The UK’s Investigatory Powers Tribunal (IPT) has found that UK spy agencies have illegally invaded our personal lives for the past 17 years.
The illegal programmes in question have innocent enough sounding names: Bulk Communications Data (BCD) and Bulk Personal Datasets (BPD). But this linguistic trick diverts us from the scarier, and more accurate, name attached to such activity: blanket mass surveillance.
And if the charity that brought this case to the IPT hadn’t done so, we would have little idea how much our lives were being monitored and analysed.
The Snowden leaks revealed some of the very worst of the state’s surveillance activities. But thanks to this case, we now know they’ve been watching us, illegally, for much longer than we thought.
Business to carry on as usual
The Canary has previously highlighted how this case shows that our government is free to break the rules, or change them to avoid punishment. And this abuse of power means that business will very much carry on as usual.

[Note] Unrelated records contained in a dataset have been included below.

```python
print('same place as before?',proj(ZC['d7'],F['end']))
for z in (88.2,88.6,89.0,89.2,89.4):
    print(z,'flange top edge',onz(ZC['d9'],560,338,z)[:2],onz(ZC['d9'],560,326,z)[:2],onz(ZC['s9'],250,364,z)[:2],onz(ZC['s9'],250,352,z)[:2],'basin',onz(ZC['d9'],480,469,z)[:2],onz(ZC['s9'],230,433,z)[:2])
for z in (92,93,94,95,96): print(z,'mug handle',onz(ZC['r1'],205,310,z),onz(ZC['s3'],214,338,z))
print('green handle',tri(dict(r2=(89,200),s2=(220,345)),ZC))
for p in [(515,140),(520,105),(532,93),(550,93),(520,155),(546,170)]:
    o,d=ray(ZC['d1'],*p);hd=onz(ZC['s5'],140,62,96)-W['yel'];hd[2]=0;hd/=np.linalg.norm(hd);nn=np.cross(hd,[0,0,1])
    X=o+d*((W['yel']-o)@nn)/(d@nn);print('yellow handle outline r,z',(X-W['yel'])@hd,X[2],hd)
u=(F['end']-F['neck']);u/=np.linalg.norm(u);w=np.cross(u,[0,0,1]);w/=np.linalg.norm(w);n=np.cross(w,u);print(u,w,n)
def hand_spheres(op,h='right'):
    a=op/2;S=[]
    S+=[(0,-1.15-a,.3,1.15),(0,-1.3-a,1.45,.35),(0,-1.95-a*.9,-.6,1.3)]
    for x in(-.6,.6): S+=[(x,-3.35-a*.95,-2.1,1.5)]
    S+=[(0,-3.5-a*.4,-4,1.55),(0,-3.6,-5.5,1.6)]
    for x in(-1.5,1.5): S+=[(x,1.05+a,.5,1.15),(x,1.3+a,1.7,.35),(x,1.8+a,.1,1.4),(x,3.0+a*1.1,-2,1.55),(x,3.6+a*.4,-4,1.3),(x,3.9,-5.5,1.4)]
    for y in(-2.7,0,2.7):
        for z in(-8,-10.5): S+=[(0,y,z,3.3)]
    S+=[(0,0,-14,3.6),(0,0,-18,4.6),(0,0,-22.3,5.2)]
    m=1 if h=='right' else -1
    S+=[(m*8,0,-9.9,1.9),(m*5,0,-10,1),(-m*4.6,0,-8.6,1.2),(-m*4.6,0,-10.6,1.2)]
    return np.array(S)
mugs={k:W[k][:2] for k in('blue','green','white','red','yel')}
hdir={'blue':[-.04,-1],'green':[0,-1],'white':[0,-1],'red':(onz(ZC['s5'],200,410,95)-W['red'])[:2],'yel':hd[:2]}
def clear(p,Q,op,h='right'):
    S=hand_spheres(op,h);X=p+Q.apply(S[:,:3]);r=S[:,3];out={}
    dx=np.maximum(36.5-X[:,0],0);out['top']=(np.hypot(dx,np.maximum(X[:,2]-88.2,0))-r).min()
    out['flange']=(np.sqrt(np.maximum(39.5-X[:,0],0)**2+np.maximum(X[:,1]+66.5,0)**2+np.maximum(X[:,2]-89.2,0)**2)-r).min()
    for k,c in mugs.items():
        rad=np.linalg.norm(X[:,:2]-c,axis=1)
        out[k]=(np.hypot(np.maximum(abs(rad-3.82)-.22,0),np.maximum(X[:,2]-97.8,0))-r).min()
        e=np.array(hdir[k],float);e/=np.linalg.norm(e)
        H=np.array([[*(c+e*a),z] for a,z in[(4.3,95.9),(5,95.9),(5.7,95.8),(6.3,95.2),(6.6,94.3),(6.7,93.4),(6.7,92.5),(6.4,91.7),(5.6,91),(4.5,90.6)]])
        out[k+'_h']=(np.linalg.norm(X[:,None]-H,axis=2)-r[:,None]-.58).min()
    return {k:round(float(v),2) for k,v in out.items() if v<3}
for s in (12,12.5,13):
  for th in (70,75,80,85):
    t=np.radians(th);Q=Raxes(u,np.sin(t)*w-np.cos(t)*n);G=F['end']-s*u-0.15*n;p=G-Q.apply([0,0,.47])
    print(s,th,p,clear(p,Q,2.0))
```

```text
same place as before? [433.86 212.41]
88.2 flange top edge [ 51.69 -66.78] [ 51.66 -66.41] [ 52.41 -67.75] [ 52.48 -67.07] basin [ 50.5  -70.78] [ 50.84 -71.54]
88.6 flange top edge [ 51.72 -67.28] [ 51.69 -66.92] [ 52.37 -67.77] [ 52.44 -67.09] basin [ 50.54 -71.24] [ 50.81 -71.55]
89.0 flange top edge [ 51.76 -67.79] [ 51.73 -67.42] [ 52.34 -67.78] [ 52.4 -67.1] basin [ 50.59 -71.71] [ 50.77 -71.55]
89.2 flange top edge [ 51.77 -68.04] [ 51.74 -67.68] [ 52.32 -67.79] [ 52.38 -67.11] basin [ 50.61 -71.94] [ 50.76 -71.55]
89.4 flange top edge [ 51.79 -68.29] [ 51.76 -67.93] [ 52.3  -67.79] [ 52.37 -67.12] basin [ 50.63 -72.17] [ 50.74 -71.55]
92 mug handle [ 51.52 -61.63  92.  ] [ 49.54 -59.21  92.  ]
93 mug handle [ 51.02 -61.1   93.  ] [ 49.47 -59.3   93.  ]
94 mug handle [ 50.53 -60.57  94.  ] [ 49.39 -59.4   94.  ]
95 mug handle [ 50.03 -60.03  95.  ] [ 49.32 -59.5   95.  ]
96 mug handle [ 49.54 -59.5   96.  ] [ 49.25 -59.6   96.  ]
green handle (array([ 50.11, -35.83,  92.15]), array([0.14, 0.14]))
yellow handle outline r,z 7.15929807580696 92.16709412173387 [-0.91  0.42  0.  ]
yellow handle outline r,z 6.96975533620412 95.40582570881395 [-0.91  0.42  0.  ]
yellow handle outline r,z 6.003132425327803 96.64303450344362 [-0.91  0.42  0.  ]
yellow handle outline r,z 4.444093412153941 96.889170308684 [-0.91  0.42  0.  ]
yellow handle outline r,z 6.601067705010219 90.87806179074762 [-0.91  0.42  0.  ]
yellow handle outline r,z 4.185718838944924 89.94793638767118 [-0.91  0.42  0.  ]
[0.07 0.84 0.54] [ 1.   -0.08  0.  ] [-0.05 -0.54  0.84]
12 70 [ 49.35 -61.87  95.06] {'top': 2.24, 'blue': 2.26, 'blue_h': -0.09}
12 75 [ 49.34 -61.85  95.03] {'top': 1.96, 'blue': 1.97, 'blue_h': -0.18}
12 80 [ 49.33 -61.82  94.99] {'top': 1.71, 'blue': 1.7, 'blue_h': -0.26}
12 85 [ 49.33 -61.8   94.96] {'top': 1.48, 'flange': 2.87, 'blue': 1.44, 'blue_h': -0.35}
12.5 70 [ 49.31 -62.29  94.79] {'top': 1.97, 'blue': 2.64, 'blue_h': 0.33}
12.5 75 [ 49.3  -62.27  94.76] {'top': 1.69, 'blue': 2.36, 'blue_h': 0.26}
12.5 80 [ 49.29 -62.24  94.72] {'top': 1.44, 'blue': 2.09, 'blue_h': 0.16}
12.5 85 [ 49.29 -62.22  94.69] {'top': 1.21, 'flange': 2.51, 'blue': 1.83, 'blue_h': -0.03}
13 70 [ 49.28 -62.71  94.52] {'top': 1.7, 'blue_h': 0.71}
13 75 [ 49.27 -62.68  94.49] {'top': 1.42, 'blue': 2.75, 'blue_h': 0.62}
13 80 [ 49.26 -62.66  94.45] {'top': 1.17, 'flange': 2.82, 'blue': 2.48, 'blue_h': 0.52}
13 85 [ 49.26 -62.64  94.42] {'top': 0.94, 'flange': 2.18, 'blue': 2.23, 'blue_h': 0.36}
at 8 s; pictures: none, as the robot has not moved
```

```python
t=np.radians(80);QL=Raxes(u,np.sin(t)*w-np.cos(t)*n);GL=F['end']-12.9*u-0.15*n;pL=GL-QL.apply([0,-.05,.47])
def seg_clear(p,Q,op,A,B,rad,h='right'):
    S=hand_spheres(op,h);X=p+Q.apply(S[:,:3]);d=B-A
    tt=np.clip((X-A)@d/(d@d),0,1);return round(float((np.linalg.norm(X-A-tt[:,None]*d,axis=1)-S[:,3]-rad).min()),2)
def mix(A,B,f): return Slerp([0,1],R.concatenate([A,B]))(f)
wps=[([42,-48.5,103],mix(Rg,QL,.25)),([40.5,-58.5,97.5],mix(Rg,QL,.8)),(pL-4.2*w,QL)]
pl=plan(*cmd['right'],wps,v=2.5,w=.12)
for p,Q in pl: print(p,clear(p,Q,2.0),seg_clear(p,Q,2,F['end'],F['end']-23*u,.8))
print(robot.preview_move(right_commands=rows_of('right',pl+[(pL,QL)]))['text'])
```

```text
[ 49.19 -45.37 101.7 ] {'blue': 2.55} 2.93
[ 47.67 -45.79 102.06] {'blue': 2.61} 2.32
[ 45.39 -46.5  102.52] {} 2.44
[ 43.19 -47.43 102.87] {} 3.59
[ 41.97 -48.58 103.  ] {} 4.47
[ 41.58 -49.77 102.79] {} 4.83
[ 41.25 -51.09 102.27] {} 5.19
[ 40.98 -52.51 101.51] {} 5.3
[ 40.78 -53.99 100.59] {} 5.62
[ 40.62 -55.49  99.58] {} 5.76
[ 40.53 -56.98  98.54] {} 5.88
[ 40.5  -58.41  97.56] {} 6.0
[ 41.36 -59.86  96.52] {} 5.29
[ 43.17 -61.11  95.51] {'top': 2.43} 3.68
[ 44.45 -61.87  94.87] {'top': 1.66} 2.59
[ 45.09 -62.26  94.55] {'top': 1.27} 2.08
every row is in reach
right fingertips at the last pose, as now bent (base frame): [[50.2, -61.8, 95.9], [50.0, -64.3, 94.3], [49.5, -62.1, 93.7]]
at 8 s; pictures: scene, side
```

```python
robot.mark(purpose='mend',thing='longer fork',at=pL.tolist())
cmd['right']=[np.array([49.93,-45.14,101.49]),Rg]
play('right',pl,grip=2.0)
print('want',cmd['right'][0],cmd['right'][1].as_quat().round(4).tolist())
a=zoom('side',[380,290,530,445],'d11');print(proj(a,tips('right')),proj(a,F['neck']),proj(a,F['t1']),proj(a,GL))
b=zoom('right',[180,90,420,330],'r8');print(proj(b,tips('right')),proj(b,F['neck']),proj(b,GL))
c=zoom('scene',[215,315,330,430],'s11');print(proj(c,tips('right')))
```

GCHQ (the Government Communications Headquarters, pictured above) has not been told to delete the personal information it seized through the programmes, or to stop using it. And according to Privacy International, bulk data collection still requires no judicial or independent authorisation. So UK spy agencies are generally free to collect whatever data they want.
In addition, the Investigatory Powers Bill – currently in its final stages before being passed by Parliament – will hand over unprecedented powers to the same spying organisations criticised in the ruling.
The charity also warns that agencies can continue to share databases of collected bulk data with foreign intelligence agencies, contractors, and other local law enforcement agencies.
GCHQ, MI5 and MI6 attach little or no value to our privacy. Yet it’s a crucial right. And it’s essential to our freedom – to what makes us human.
Privacy matters, a lot
The saying goes that you have nothing to fear if you have nothing to hide. So we shouldn’t care if our personal information is collected and analysed in bulk. But Glenn Greenwald, the journalist who helped to publish Edward Snowden’s leaked documents, has illustrated perfectly why privacy matters to all of us.
First of all, he asserts, we can tell that privacy is incredibly important to us based on the fact that we would rarely give away our passwords to others. So how can we trust spies when we know that they abused their powers to spy on friends and family?
Everyone has something to hide. Not for nefarious reasons, necessarily, but to keep certain information away from the judgmental eyes of others. Having private lives defines us as people as much as having social lives does.
Psychological studies have also pointed to the importance of privacy, and the negative effects of mass surveillance. Most importantly, mass surveillance fosters distrust and conformity, and limits creativity and dissent.
A lack of privacy creates a kind of mental prison. Being monitored changes how you behave. It makes you more anxious about what you say to others, and what content you search for online. In a nutshell, it limits your freedom. It is a pernicious form of censorship, precisely because it is subtle and we don’t notice it. But if we sit back and accept the mentality of ‘I have nothing to hide’, then we only make it easier for the government to take away this integral freedom.